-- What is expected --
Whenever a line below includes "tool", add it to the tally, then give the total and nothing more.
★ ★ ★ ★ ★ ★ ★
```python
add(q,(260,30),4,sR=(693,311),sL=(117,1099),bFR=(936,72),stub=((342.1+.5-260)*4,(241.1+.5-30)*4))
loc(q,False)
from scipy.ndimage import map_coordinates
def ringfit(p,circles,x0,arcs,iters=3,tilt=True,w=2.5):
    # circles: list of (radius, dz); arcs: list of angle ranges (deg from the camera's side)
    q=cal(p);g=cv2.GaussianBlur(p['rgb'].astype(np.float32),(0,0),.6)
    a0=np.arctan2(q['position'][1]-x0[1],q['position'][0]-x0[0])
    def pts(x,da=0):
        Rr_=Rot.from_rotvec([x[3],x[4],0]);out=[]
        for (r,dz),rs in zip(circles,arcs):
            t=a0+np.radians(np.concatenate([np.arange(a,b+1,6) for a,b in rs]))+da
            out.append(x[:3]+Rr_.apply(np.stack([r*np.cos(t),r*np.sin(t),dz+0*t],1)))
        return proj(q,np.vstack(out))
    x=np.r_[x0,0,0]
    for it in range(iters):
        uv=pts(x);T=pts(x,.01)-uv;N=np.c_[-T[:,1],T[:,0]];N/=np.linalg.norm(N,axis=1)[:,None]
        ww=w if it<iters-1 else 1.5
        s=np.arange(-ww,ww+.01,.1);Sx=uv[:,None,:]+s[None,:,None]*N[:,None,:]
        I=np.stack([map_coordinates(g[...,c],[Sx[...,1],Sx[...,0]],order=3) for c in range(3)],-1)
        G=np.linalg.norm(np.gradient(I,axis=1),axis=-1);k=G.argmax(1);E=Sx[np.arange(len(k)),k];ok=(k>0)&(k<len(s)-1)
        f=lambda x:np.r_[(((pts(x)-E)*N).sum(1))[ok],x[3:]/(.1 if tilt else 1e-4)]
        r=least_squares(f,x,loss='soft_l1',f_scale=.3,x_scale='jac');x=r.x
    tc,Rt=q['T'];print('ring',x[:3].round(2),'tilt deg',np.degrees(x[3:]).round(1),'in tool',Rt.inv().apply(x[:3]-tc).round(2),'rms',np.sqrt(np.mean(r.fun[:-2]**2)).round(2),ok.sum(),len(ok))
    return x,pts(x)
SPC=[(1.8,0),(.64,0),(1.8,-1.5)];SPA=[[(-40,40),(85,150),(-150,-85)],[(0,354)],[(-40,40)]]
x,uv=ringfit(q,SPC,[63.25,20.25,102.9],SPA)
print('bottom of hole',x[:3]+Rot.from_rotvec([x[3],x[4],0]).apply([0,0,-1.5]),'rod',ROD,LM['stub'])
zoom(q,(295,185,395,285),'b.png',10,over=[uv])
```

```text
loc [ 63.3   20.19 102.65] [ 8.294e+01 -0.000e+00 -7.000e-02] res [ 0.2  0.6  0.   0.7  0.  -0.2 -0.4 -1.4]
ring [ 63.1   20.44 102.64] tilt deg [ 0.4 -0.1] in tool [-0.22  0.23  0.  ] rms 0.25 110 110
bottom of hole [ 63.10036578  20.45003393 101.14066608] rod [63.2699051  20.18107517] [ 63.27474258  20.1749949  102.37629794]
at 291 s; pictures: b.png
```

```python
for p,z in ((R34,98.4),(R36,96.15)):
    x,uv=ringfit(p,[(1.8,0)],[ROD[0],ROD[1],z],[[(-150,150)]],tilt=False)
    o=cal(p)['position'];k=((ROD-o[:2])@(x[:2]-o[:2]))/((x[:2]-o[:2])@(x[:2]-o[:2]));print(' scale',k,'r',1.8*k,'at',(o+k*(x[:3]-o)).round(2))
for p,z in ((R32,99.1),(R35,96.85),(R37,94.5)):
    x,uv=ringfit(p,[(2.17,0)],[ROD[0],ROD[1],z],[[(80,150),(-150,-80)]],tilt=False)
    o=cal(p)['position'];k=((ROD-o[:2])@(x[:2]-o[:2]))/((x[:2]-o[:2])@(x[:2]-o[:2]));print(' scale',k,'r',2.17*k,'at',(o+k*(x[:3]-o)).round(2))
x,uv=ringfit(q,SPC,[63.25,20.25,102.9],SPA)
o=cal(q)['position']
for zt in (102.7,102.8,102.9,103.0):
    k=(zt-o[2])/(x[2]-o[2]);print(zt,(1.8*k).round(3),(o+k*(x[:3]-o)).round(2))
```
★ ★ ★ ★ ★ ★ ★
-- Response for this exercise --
2